As well as providing integration, OCI gives Xerox access to Oracle Autonomous Database, an enterprise data warehouse that allows its new businesses to manage data with zero administration and run advanced analytics. Xerox says it can also tap the power of OCI high-performance computing when researching potential new companies. 

With the Oracle toolset, new Xerox businesses can sell online, create orders, process invoices, track performance, and do financial planning, plus send and receive data and be up and running in weeks.

"We wanted to keep these solutions all in the family, so to speak," says Xerox VP, Digital Transformation, Sreedhar Vaidyanathan.

"This avoids the headache of too many vendors and platforms. Oracle's solutions make it simple for our new businesses to roll up to the mother ship and vice versa. It's easy to track performance."

Xerox says its team could stand up the IT infrastructure in just six weeks for the Xerox 3D printing business.

"Our 3D printing solutions focus on creating more resilient and flexible supply chains for manufacturers," Vaidyanathan says. "With 3D printing, customers can order spare parts locally, or even manufacture parts themselves, instead of ordering from far-flung, cross-ocean sources. This capability speeds up delivery and reduces the impact of supply chain disruptions."

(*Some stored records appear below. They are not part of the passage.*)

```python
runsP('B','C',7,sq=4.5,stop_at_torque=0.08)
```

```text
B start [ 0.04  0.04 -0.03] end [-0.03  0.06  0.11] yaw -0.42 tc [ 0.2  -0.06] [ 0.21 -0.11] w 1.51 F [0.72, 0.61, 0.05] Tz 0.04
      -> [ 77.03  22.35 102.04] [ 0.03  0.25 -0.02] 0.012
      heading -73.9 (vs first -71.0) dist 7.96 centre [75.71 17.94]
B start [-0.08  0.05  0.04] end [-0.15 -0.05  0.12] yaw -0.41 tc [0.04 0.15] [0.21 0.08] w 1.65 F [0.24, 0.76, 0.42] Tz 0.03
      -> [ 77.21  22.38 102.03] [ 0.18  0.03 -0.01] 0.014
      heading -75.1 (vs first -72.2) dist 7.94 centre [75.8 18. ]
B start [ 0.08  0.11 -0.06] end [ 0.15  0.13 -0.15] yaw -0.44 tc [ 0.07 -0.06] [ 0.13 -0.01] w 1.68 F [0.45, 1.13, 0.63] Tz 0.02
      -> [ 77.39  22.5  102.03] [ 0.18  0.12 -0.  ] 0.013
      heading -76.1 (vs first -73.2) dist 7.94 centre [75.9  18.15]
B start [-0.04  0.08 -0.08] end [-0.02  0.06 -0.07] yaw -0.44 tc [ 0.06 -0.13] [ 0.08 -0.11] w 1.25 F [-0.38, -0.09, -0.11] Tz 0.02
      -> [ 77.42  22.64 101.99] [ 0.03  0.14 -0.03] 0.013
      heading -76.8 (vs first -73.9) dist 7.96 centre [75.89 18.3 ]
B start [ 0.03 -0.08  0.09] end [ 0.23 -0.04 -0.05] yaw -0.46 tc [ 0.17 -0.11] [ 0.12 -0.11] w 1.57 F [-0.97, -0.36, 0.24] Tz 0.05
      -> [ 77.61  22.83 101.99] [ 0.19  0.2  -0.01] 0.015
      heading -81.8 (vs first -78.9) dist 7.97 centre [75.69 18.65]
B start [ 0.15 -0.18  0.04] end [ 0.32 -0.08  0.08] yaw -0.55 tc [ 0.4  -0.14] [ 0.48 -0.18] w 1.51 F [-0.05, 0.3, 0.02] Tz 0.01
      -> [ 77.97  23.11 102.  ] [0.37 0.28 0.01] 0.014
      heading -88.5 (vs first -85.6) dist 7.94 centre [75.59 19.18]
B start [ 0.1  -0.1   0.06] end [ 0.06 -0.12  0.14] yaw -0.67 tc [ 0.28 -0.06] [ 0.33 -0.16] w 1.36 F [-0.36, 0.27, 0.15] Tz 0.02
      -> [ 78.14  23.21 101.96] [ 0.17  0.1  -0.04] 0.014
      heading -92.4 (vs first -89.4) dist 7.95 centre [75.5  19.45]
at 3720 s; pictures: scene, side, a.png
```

In late 2020, the U.S. Naval Postgraduate School in Monterey, California, installed a Xerox ElemX 3D Printer to explore manufacturing parts at sea. The goal is to install a printer on a Navy ship, so sailors in remote areas can fix or replace parts on-demand instead of carrying excess inventory or sending a plane to the middle of the ocean to bring the spare parts.

"In the back office, by automating processes such as procure-to-pay and quote-to-cash, the Xerox 3D printing team gained the ability to transact right out of the gate," Vaidyanathan says. 

"There's no waiting to generate invoices and start collecting revenue, and we're able to scale as much as needed. We can replicate this process for any new venture. We don't have to implement a different platform every time we launch."

As Xerox businesses grow, Oracle Cloud EPM consolidates and connects data to help the company evaluate financial performance across the portfolio. 

"We can look under the hood to see how each business is doing and compare it to other units," Vaidyanathan says. "What do their financials look like? Are they in compliance? We have clear lines of sight."

The same Oracle solutions power Xerox's software business, CareAR, which launched earlier this year. The CareAR service experience management platform uses augmented reality technologies to enable field service teams to provide remote customer support.

Another innovation is Eloque, Xerox's joint venture with the Victorian government in Australia. Xerox developed technology that remotely monitors bridges, drawing on deep experience in sensors, analytics, and AI to bring the physical world online.

"As a key partner supporting Xerox, Oracle has come up with a lot of creative ideas to keep things moving forward," says Vaidyanathan.

"They've been instrumental in our journey. As Xerox brings more breakthrough technologies to market via these new businesses, Oracle Cloud will continue to be an important platform for these ambitious new ventures.

He says if someone has a green-lit idea, they can come to them today and tomorrow, they will give them the basic toolset.
 
"Because we are an innovative company, speed to market is essential, Oracle Cloud innovations let us hit the ground running without much customisation."